The plan means the MiTo will be dropped and not replaced. Also, the planned co-operation car with Mazda based on the next MX-5 will no longer be an Alfa, but re-styled and re-branded a Fiat.
What Alfa will get, late next year, is its long-delayed mid-sized sporting saloon. That's the vital 3-Series rival. A second body-style - swoopy estate, we think - will launch the following year. There will also be a full-size rear-drive saloon - think 5-Series rival - before 2018. Those cars will all share a brand-new RWD/AWD components matrix.
By 2018 we will also see a Giulietta successor, Wester's plan promises. That also comes in two body styles - five-door hatch and, most likely, saloon or coupe. Sources tell us that they'll use the existing FWD architecture.
Crossovers are vital to any aspiring premium company these days, and Alfa will have two by 2018. We understand the smaller of them is a Giulietta relative, while the larger will sit on Alfa's new RWD/AWD underpinnings.
Finally, a 'specialist car'. We think this will be a large rear-drive front-engined Spider.
The new-era Alfas, Wester said, will have five critical characteristics.
First, advanced and innovative engines. Fair enough: the company launched MultiAir, and the 4C's engine is top-notch technically. For the new range of cars, he's talking about over 500bhp at the peak of the range. It goes like this: there will be a small four-cylinder petrol (around 1.4-litre) engine making 110-180bhp, and then a 1.8 four making 170-320bhp. Finally a 2.7-litre six-cylinder derivative of that, capable of 500+bhp. Diesels will be four and six cylinders, making 110-350bhp.
The cars will be light, too. Another of Wester's five tenets is that Alfas will have class-best power-to-weight ratios.
Third, that weight will be distributed front:rear equally. Now this is interesting. Wester doesn't mention that RWD is an absolute requirement, but without it nose-heaviness is almost inevitable. Also, Wester's boss, Fiat-Chrysler CEO Sergio Marchionne, said recently: "One of the issues is Alfa never had to my knowledge a front-drive architecture."
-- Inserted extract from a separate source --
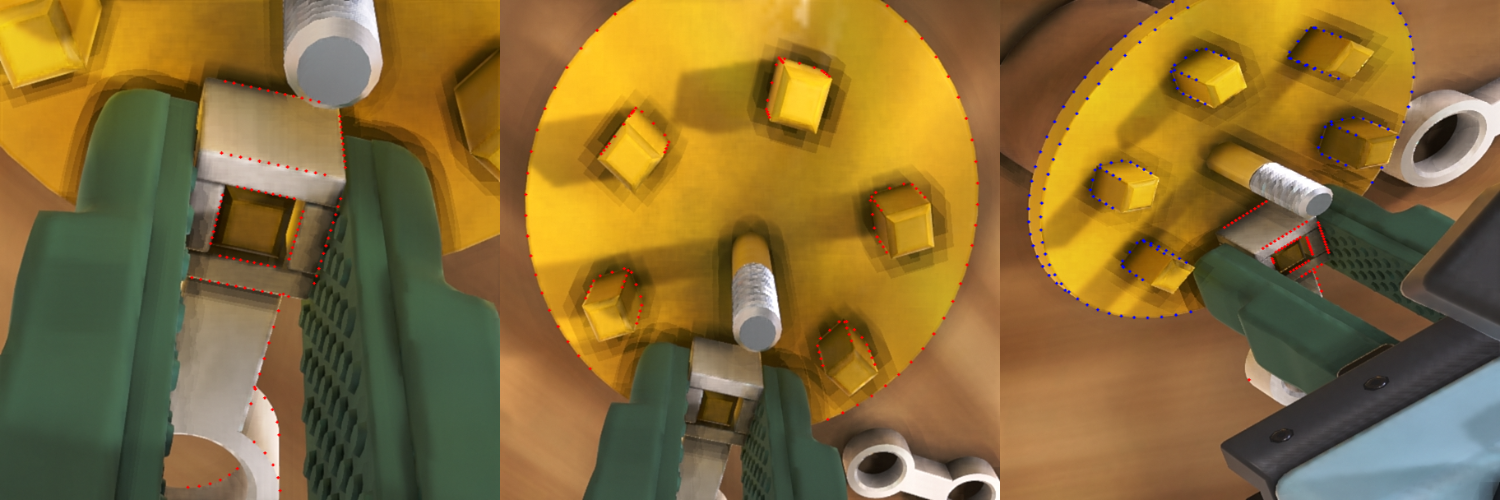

Number four. Wester says the vehicles will embody ‘unique technical solutions'. Marchionne said the firm's suppliers will be involved in this effort, giving their new inventions to Alfa first.
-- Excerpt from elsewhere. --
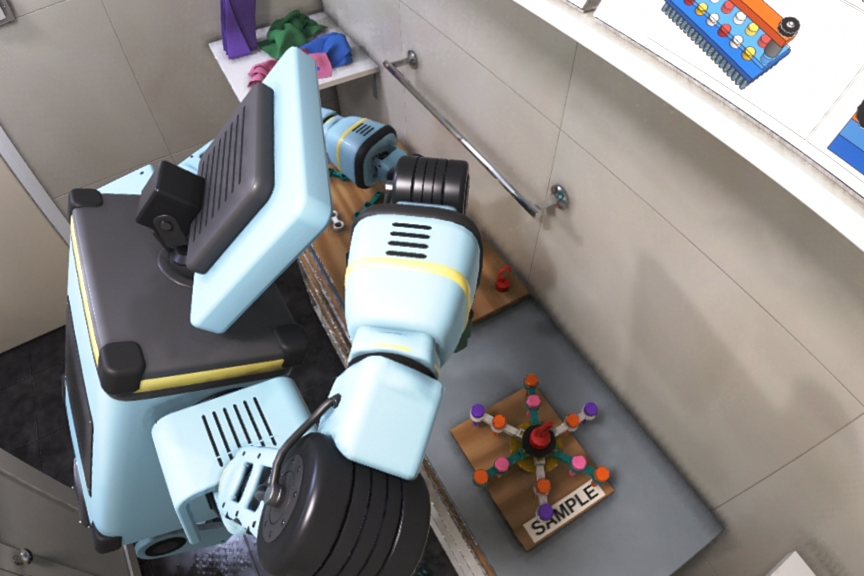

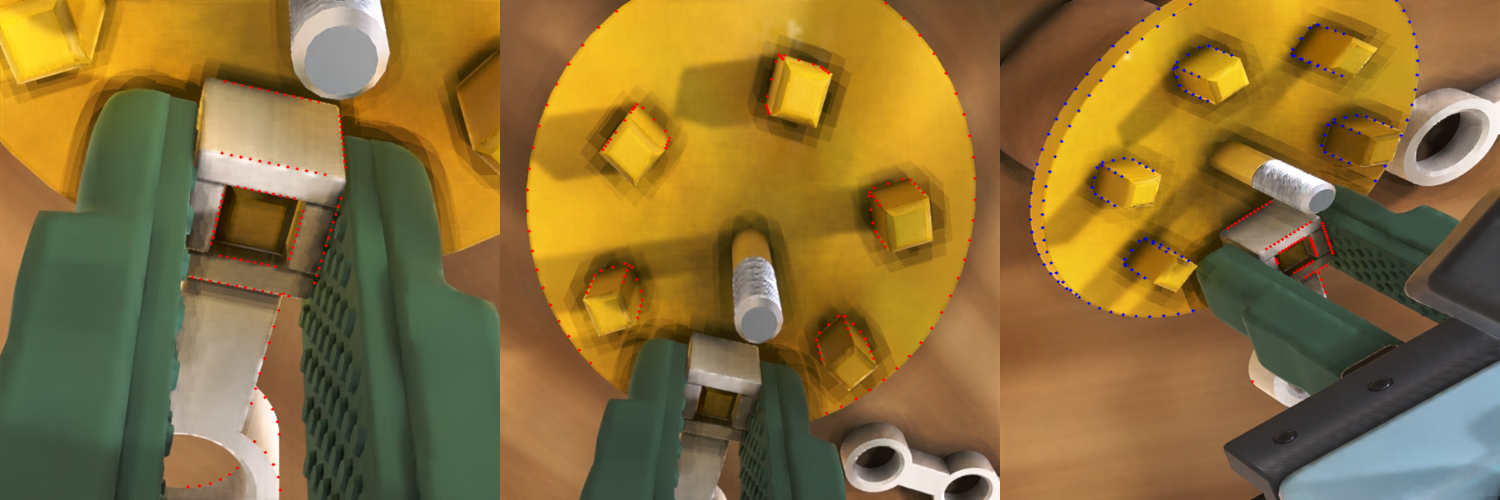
The fifth plank of his strategy is ‘groundbreaking and distinctively Italian design'. Yup, there's enough talent in the company to do this.
In fact, Italy figures strongly in the plan, because again Marchionne himself said, "Alfa Romeos have to be produced in Italy with an Italian powertrain. Some things belong to a place. Alfa belongs to Italy. As Ferrari and Maserati do."
At which point, any reader with a memory will interject that we've had a lot of plans from Alfa bosses before, and the brand has still withered tragically. Wester was speaking at a conference for investment analysts, the people who put money into Fiat Chrysler shares. Marchionne was there as Wester spoke. In that company, Wester said his plan is costed at €5 billion (£4.1 billion) and that the plan is ‘protected and funded by senior leadership'.